За угол той же булочной. По улочке, считая доски заборов и ведя по ним пальцем. Надо же на что-то опираться в выборе направления… Васька мне чужой, хотя мы знакомы два года. У мальчика талант к рисованию. Нет, талант – ничтожное слово. Ему надо заниматься, такой дар невозможно пустить прахом. Я вижу, и потому покупаю краски, даю книги, вечерами разрешаю рисовать в классе и рассказываю, что знаю из основ. Но лезть в чужую семью? Вот разобьют мне голову, и поделом. Надо вернуться в класс. «Надо» – хорошее слово, правильное и удобное.

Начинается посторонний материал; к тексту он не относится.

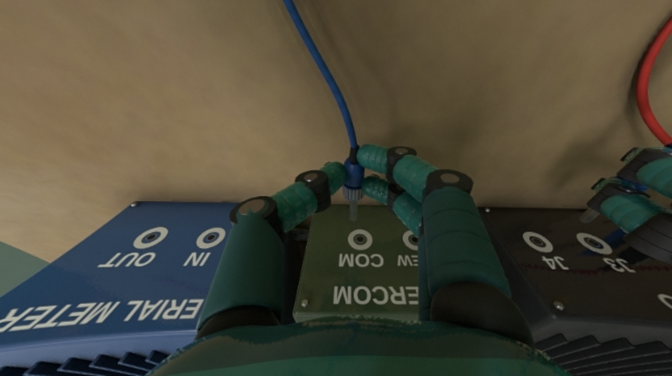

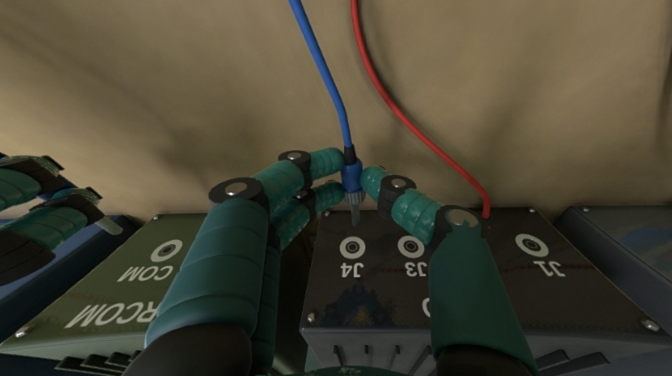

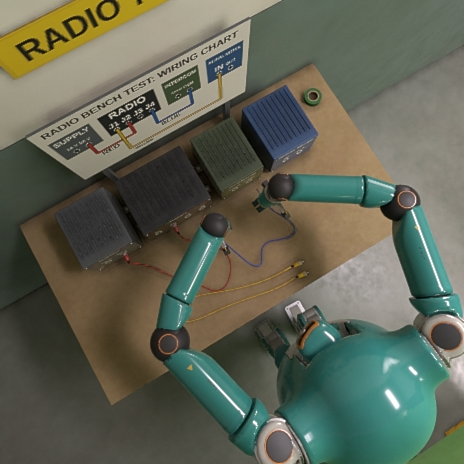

– Барышня, опять вы туточки, – огорчился городовой, твердо зная причину моего появления. Еще бы! Ор такой, что и сюда доносится. – Оно ж не вашего, изволю заметить, ума дельце. Свидетелев нету, нам же – вам же выйдет боком, извольте вон упомнить тот раз, десятого-то дню…

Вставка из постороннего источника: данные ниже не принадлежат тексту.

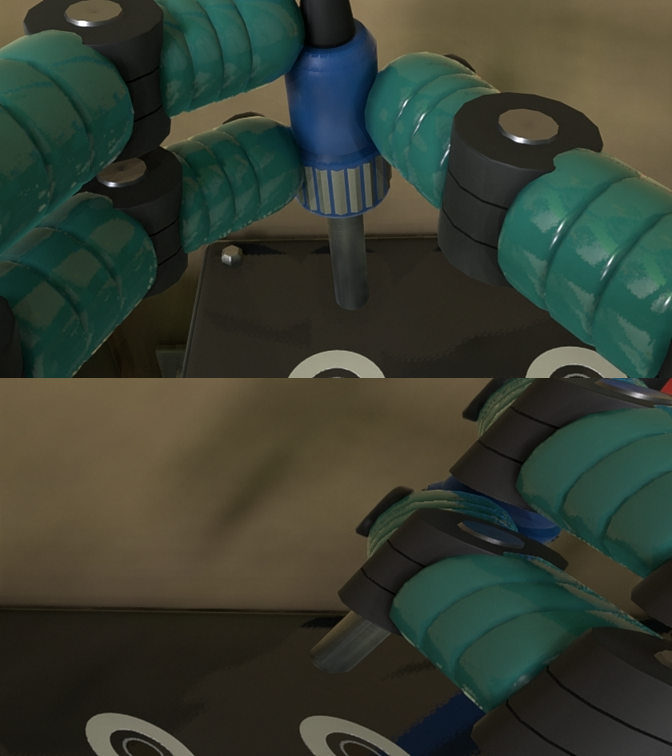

– Я свидетель, – ненавидя свою глупость, я выговорила то, что хотела бы оставить невысказанным. – Кажется, женщина не дышит. И сына он забил, у мальчика припадок.

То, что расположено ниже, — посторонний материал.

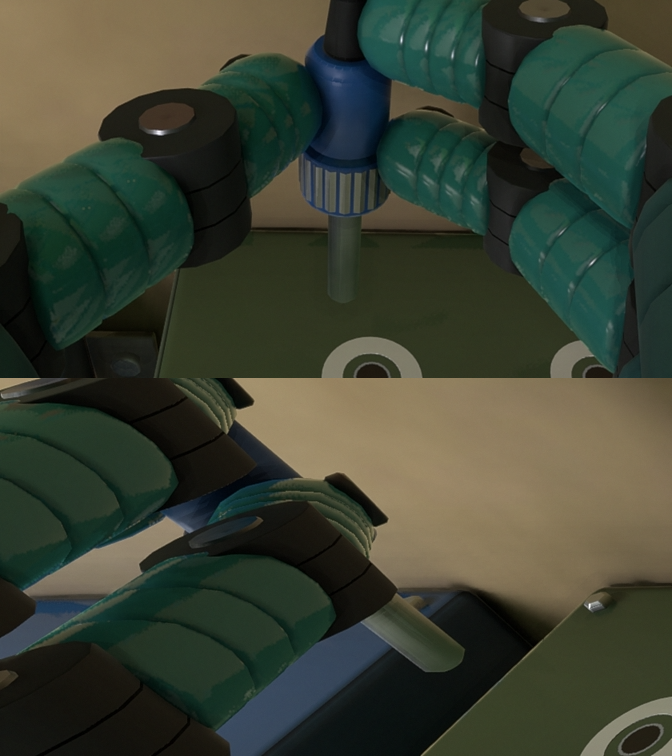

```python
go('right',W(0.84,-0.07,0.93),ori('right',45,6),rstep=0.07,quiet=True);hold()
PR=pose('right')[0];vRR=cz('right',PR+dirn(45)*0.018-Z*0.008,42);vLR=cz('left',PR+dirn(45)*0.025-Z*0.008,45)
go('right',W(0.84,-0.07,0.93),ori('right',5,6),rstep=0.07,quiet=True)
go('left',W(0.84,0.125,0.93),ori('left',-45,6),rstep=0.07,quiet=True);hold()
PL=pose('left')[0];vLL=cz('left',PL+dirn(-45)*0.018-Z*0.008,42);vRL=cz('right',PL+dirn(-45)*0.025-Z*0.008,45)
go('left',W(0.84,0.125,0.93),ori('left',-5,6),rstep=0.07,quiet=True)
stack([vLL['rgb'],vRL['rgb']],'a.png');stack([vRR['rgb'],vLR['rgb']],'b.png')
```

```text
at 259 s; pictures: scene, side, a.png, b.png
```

– А то он не скумекает, где вас искать, – городовой прямо намекнул на последствия. – Баба битая, ей не впервой. Отживет. Идите-ка вы…
– Я свидетель, – меня заклинило, я почти кричала. – А баба уже труп! Совсем, понимаете? У вас средь бела дня – труп. Сбежит убийца, и что тогда?
– Да какой убивец, дело семейственное, тихое…
Городовой был лыс и складчато тучен, как подспущенный воздушный шар. За тридцать лет в жандармерии он не продвинулся в звании далее первого повышения, и сейчас, по дрожащим щекам видать, думал о скорой отставке, как о недосягаемом спасении. Сипел, оседал ниже, наваливался на стол, норовя сделаться невидимкой. «Куда ему до Мергеля!», – ни с того, ни сего досадливо подумала я. Тараканище из Луговой – он пройдоха, но ведь порядок в селе держит, и крепко. А тут…
Бычий рев вызывал дрожь стекол, толстый трус икал, дергался… то есть – сомневался. Поглядывал то на свисток, то на меня, не сгинувшую вопреки добрым советам. Вот вроде бы устал от натянутого молчания, сокрушенно покачал головой и нащупал фуражку. Потная пятерня трижды промахнулась мимо свистка. С четвертой попытки уцепила, но звук не народился. Городового одолела икота. Еще бы, он живет на соседней с мясником улице! На меня нашло помутнение, я хапнула свисток и дунула, что есть мочи. Хотя и мне – икалось.
Скоро четверо здоровенных мужиков в форме, при дубинках пошли на мясника, как стайка диванных собачек – на бойцового пса: крадучись, постанывая и заранее изучая подворотни, годные для бегства. Я, стиснув зубы, плелась следом и удивлялась тому, как мало преступлений случается в округе. При такой-то жандармерии можно резать и жечь всякий день, о ночах не упоминаю. Хотя… это же городовые нижнего звена. Их работа – пригляд и сбор сплетен, их промысел – мелкое мздоимство. Не зря, выслушав, что предстоит, самого хилого они сразу отослали в «волчье логово». Есть такое местечко недалече. Туда и мясник, буйный и беспамятный, не забредет.
Бежать к «волкам» – дело быстрое, но не мгновенное. Вот и плетутся городовые, выжидая, пока их нагонят настоящие бойцы. У, бараны курдючные, жир трясут, злости в них нет настоящей, охотничьей.